Der Tag der Apotheke wird seit 1998 von der Abda ausgerufen. Ziel ist es, auf gesundheitspolitische Entwicklungen und die Wichtigkeit der Apotheken hinzuweisen. Bislang war der 7. Juni immer mit positiven Attributen verbunden. Doch in diesem Jahr sieht die Welt anders aus, so Abda-Präsidentin Gabriele Regina Overwiening. „Die Versorgung in der Fläche ist in Gefahr.“ Overwiening sieht die Apotheken vor allem am Tag der Apotheke als Anwälte der Patient:innen.
Am Montag traf sich die Abda-Spitze im Bundesgesundheitsministerium mit Professor Karl Lauterbach. Ins Detail geht Overwiening nicht. „Wir bleiben im Dialog, die Pläne in der Entwicklung weiter zu begleiten. Der Tag der Apotheke ist Teil der Kommunikationsstrategie“, so die Abda-Präsidentin. Das BMG habe die bedrohliche Lage der Apotheken erkannt, aber man sei sich nicht in der Wahl der Mittel einig, was man dagegen tut. „Die Ressortabstimmung ist intensiv“, so Overwiening. Es würden verschiedene Bereiche angesprochen, die zu Modifizierung und Verzögerung des Entwurfes führen. Dies habe der Minister deutlich gemacht.

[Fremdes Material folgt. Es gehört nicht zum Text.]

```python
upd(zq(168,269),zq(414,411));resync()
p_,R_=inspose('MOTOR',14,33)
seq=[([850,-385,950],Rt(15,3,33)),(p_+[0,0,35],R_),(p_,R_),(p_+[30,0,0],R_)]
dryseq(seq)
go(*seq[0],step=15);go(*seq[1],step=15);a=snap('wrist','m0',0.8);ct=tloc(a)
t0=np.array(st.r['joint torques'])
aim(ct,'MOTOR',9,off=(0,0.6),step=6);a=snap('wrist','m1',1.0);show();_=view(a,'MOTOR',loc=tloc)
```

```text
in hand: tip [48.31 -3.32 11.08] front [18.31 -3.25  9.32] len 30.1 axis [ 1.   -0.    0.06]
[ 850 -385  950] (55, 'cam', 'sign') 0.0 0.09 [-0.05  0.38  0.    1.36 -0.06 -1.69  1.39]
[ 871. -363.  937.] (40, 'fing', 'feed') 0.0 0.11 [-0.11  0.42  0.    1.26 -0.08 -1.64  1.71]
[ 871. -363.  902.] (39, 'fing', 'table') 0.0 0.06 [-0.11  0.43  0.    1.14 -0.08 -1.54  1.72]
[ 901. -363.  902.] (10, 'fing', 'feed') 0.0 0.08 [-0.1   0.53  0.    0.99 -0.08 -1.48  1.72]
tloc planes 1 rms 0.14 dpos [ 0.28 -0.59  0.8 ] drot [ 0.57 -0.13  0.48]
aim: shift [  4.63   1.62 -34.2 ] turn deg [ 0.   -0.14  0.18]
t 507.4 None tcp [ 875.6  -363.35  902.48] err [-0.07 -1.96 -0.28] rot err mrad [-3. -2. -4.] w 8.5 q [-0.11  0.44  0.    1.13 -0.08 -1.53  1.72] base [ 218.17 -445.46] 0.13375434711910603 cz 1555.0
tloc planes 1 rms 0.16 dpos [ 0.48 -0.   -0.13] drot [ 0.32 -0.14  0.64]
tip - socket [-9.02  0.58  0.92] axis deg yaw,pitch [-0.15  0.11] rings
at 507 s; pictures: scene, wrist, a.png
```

Apotheken stehen unter Druck. Ursachen sind Personalengpässe, Lieferengpässe und die nicht mehr zu ertragende Überbürokratisierung sowie die überfällige Honoraranpassung. Kein Wunder, dass die Zahl der Apotheken in den vergangenen 20 Jahren um mehr als 20 Prozent gesunken ist. Allein im vergangenen Jahr haben 500 Apotheken für immer geschlossen. Deutschland befinde sich bei der Apothekendichte im europäischen Vergleich im unteren Drittel – der europäische Schnitt liegt bei 32 Apotheken, die 100.000 Menschen versorgen. Hierzulande sind es nur noch 20,8 Apotheken, die 100.000 Menschen versorgen.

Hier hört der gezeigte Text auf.